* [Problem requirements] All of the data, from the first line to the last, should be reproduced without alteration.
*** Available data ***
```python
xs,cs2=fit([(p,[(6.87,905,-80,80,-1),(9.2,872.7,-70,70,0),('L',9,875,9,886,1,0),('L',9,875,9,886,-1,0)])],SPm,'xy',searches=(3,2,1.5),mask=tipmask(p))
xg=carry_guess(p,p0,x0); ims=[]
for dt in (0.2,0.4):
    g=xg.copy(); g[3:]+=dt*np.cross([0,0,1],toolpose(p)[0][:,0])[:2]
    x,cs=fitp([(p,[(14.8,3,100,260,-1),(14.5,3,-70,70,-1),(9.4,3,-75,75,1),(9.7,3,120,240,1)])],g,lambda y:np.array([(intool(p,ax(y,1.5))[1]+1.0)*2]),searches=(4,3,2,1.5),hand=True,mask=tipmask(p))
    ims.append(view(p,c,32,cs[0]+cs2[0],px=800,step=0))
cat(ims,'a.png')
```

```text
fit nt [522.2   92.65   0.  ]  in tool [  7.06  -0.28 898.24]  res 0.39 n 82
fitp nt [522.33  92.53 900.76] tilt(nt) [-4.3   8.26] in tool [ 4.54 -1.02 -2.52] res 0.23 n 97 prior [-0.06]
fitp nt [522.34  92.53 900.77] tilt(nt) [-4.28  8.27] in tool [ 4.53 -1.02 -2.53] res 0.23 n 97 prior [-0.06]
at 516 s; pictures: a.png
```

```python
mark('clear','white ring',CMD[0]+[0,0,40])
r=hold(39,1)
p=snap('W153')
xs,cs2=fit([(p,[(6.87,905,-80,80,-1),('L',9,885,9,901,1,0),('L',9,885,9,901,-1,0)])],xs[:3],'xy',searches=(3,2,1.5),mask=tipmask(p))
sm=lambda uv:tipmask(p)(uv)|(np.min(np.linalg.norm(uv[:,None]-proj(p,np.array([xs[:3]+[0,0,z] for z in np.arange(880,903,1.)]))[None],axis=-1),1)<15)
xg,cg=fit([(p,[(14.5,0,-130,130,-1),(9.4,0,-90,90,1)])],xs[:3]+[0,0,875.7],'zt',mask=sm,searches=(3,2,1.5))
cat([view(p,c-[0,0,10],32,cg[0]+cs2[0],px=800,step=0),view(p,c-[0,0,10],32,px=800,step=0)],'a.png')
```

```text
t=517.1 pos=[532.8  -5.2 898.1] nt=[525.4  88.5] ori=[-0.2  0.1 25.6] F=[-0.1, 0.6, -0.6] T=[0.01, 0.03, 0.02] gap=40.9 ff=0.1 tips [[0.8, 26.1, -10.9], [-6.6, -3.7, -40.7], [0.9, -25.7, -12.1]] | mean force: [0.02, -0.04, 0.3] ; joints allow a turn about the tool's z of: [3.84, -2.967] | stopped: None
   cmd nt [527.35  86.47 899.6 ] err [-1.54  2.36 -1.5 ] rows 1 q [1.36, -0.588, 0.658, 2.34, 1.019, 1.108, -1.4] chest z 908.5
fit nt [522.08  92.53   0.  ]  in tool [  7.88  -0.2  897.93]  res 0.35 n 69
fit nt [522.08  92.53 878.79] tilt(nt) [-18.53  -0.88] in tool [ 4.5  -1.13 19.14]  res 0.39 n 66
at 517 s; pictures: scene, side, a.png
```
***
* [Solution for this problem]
```python
xs,cs2=fit([(p,[(6.87,905,-80,80,-1),(9.2,872.7,-70,70,0),('L',9,875,9,886,1,0),('L',9,875,9,886,-1,0)])],SPm,'xy',searches=(3,2,1.5),mask=tipmask(p))
xg=carry_guess(p,p0,x0); ims=[]
for dt in (0.2,0.4):
    g=xg.copy(); g[3:]+=dt*np.cross([0,0,1],toolpose(p)[0][:,0])[:2]
    x,cs=fitp([(p,[(14.8,3,100,260,-1),(14.5,3,-70,70,-1),(9.4,3,-75,75,1),(9.7,3,120,240,1)])],g,lambda y:np.array([(intool(p,ax(y,1.5))[1]+1.0)*2]),searches=(4,3,2,1.5),hand=True,mask=tipmask(p))
    ims.append(view(p,c,32,cs[0]+cs2[0],px=800,step=0))
cat(ims,'a.png')
```

```text
fit nt [522.2   92.65   0.  ]  in tool [  7.06  -0.28 898.24]  res 0.39 n 82
fitp nt [522.33  92.53 900.76] tilt(nt) [-4.3   8.26] in tool [ 4.54 -1.02 -2.52] res 0.23 n 97 prior [-0.06]
fitp nt [522.34  92.53 900.77] tilt(nt) [-4.28  8.27] in tool [ 4.53 -1.02 -2.53] res 0.23 n 97 prior [-0.06]
at 516 s; pictures: a.png
```

```python
mark('clear','white ring',CMD[0]+[0,0,40])
r=hold(39,1)
p=snap('W153')
xs,cs2=fit([(p,[(6.87,905,-80,80,-1),('L',9,885,9,901,1,0),('L',9,885,9,901,-1,0)])],xs[:3],'xy',searches=(3,2,1.5),mask=tipmask(p))
sm=lambda uv:tipmask(p)(uv)|(np.min(np.linalg.norm(uv[:,None]-proj(p,np.array([xs[:3]+[0,0,z] for z in np.arange(880,903,1.)]))[None],axis=-1),1)<15)
xg,cg=fit([(p,[(14.5,0,-130,130,-1),(9.4,0,-90,90,1)])],xs[:3]+[0,0,875.7],'zt',mask=sm,searches=(3,2,1.5))
cat([view(p,c-[0,0,10],32,cg[0]+cs2[0],px=800,step=0),view(p,c-[0,0,10],32,px=800,step=0)],'a.png')
```

```text
t=517.1 pos=[532.8  -5.2 898.1] nt=[525.4  88.5] ori=[-0.2  0.1 25.6] F=[-0.1, 0.6, -0.6] T=[0.01, 0.03, 0.02] gap=40.9 ff=0.1 tips [[0.8, 26.1, -10.9], [-6.6, -3.7, -40.7], [0.9, -25.7, -12.1]] | mean force: [0.02, -0.04, 0.3] ; joints allow a turn about the tool's z of: [3.84, -2.967] | stopped: None
   cmd nt [527.35  86.47 899.6 ] err [-1.54  2.36 -1.5 ] rows 1 q [1.36, -0.588, 0.658, 2.34, 1.019, 1.108, -1.4] chest z 908.5
fit nt [522.08  92.53   0.  ]  in tool [  7.88  -0.2  897.93]  res 0.35 n 69
fit nt [522.08  92.53 878.79] tilt(nt) [-18.53  -0.88] in tool [ 4.5  -1.13 19.14]  res 0.39 n 66
at 517 s; pictures: scene, side, a.png
```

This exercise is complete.